When the Kalevide had satisfied himself that no further traces of his mother were to be found, he cast himself into the sea beneath the stars, and swam northwards manfully towards Finland, swimming with his hands, steering with his feet, and with his hair floating like a sail. He swam on till past midnight without meeting with a resting-place; but at length he espied a black speck in the distance, which proved to be a small rocky island. The hero discovered a mossy bank on a projecting rock, and made his way to the shore, and lay down, intending to sleep a little, when he was roused by the voice of a maiden singing a love-song. It was very dark and somewhat foggy, but he saw the light of a fire at a little distance at the foot of an oak-tree, beneath which sat a fair girl with brown eyes. [37] The hero soon joined her, and they talked together for some time, when the maiden became alarmed at his familiarities, and cried out. Her mother awoke, and thought it was only a bad dream; but her father hastened to her aid, armed with a great club. But when he saw the terrible giant, he grew as pale as death, and his club dropped from his hand.

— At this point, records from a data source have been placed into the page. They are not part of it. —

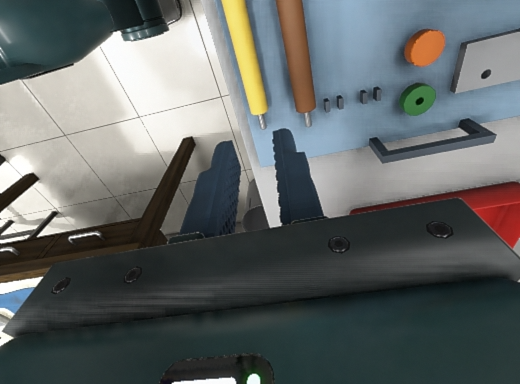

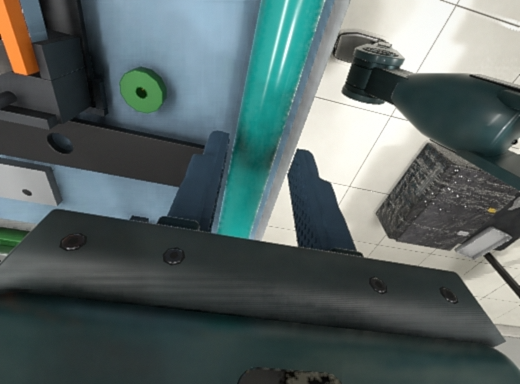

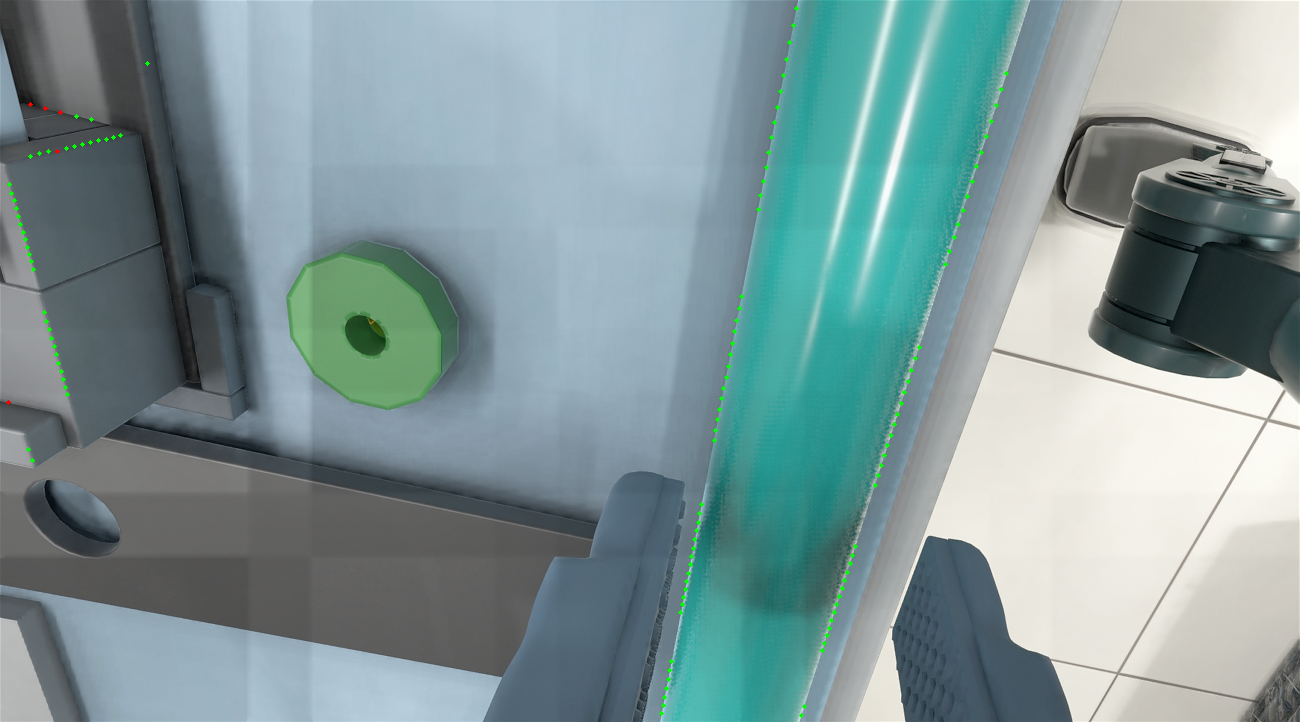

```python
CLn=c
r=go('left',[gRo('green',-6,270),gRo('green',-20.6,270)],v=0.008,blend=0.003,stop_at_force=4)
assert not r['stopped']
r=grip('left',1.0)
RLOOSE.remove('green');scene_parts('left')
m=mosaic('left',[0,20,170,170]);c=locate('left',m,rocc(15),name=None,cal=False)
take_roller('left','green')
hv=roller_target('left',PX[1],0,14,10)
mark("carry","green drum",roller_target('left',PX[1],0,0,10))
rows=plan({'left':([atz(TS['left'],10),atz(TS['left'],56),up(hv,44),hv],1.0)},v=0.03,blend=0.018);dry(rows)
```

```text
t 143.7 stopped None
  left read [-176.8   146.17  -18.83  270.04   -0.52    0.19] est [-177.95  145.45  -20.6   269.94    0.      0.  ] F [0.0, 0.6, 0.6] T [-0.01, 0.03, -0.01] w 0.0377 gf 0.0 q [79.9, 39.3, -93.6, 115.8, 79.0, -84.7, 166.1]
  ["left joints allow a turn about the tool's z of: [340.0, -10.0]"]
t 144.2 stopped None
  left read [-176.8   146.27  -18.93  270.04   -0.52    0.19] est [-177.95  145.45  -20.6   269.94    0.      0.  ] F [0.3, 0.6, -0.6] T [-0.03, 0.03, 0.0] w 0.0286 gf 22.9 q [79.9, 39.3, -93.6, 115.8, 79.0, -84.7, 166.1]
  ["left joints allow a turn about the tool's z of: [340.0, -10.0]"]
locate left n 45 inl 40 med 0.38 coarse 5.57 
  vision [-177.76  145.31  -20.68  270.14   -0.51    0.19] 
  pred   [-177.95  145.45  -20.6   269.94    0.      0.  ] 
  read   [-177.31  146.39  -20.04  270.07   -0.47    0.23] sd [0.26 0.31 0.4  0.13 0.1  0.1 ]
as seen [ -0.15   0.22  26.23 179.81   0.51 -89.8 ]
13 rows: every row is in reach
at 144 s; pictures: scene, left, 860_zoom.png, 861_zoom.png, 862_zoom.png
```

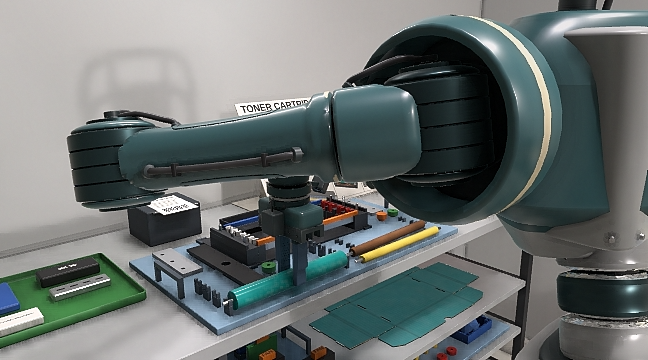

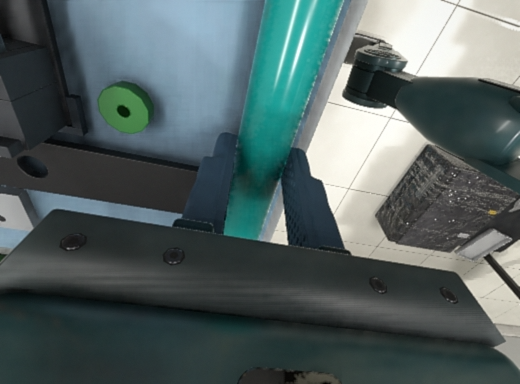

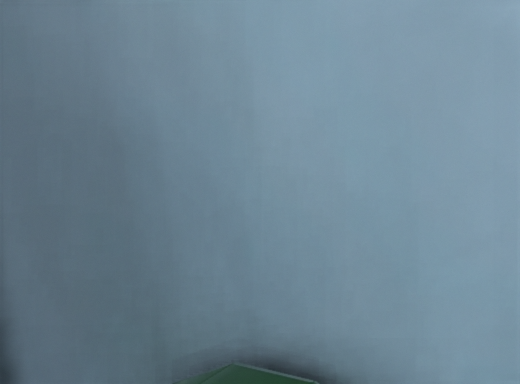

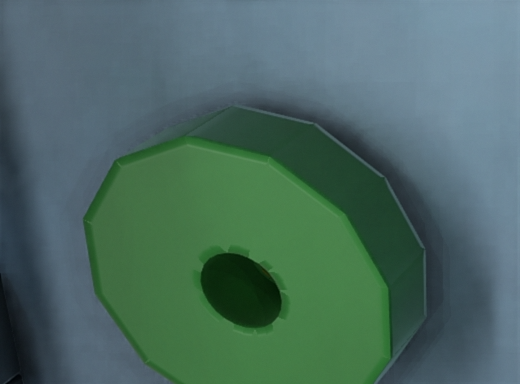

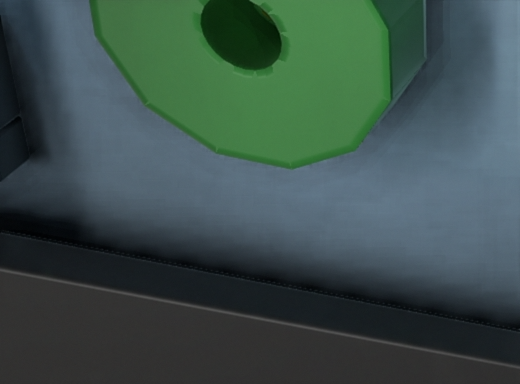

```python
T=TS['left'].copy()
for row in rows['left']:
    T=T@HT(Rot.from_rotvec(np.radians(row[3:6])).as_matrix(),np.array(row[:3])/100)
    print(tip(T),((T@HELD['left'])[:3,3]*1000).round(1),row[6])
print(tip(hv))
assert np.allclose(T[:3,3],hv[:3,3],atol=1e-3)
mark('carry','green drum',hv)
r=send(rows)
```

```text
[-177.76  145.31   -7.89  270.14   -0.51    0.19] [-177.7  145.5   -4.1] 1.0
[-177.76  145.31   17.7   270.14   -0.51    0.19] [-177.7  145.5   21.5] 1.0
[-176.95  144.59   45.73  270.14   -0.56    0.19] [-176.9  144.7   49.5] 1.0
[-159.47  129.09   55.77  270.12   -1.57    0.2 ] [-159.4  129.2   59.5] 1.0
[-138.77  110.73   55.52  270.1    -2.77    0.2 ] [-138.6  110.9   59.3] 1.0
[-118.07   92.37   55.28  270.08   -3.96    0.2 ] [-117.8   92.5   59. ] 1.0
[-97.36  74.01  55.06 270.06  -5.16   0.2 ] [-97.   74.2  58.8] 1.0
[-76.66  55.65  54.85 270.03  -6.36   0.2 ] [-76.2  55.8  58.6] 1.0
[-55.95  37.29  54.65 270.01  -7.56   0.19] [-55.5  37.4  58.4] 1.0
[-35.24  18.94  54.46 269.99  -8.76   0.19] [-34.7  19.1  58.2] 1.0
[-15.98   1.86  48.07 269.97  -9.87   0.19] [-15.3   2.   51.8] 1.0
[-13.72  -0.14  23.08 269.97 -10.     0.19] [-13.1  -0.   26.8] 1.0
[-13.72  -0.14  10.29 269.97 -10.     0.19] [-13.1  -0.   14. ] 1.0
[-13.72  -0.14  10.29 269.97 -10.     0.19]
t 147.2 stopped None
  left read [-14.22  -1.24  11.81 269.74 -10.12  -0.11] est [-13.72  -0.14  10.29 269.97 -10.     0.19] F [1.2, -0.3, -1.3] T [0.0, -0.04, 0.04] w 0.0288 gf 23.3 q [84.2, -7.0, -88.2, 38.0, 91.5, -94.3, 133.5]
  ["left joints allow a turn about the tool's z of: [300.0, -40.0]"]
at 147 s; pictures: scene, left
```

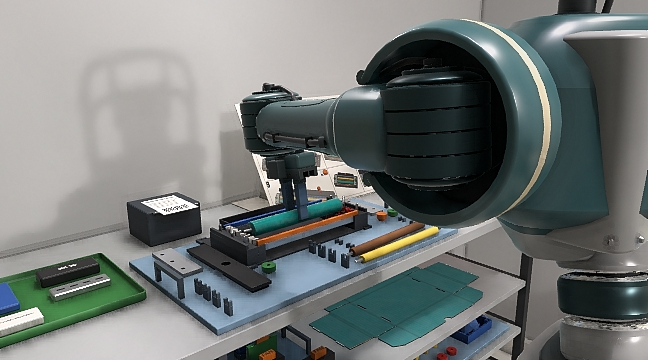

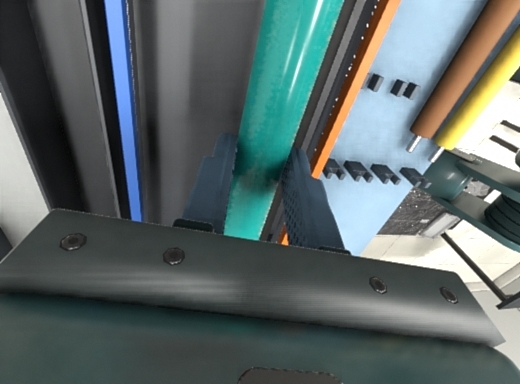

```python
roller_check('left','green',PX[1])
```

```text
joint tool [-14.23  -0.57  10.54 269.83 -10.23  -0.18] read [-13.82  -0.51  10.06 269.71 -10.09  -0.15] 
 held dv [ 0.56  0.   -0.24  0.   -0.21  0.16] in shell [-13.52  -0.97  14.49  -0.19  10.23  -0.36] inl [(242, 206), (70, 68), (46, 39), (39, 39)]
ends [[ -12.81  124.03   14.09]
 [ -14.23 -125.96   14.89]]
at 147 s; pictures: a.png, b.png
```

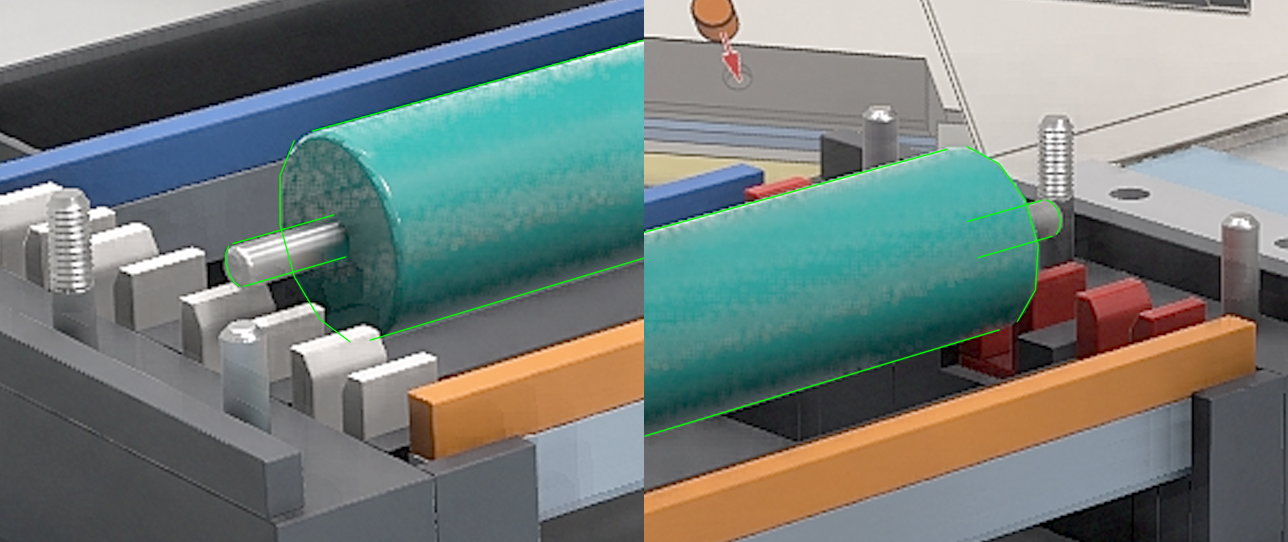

The maiden could not lift her eyes to her father, but the Kalevide asked carelessly if he had seen the Finnish sorcerer pass the island in his boat on the previous evening. "No," replied the islander, "I have not seen anything of him for weeks; but tell me your name and lineage, for I judge that you are of the race of the gods." The hero answered him fully; but when the maiden heard that he was the son of Kalev and Linda, she was seized with terror, and her foot slipping she fell from the cliff into the sea.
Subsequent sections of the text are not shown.